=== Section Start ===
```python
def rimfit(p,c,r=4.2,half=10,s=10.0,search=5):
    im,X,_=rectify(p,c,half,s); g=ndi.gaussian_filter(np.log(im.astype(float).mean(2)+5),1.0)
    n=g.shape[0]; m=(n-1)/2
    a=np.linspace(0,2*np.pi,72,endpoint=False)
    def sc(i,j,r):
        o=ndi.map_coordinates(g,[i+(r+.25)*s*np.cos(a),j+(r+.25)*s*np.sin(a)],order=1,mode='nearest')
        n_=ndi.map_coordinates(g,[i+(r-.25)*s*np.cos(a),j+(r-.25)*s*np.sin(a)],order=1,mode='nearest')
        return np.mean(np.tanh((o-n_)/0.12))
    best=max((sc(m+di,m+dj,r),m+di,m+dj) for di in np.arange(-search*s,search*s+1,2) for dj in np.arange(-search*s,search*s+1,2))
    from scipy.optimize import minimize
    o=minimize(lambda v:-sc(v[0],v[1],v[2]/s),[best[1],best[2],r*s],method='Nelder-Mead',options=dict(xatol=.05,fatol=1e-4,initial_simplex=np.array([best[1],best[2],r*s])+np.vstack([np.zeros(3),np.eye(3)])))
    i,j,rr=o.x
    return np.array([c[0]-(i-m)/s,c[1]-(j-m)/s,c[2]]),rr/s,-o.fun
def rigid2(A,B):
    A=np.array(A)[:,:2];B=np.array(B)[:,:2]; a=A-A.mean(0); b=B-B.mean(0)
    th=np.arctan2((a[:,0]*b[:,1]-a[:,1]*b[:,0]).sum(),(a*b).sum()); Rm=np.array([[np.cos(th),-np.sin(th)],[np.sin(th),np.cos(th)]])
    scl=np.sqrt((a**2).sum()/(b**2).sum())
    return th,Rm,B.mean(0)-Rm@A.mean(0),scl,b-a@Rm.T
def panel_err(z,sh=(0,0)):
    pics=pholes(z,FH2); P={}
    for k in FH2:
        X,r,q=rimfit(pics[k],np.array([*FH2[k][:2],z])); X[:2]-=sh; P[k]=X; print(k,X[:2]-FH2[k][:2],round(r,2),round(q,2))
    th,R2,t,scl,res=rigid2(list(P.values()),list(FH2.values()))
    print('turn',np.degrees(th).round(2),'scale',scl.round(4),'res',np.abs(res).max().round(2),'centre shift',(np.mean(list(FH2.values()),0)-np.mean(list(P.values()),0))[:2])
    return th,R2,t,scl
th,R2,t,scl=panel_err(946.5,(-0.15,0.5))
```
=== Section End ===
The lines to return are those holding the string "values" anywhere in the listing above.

    th,R2,t,scl,res=rigid2(list(P.values()),list(FH2.values()))
    print('turn',np.degrees(th).round(2),'scale',scl.round(4),'res',np.abs(res).max().round(2),'centre shift',(np.mean(list(FH2.values()),0)-np.mean(list(P.values()),0))[:2])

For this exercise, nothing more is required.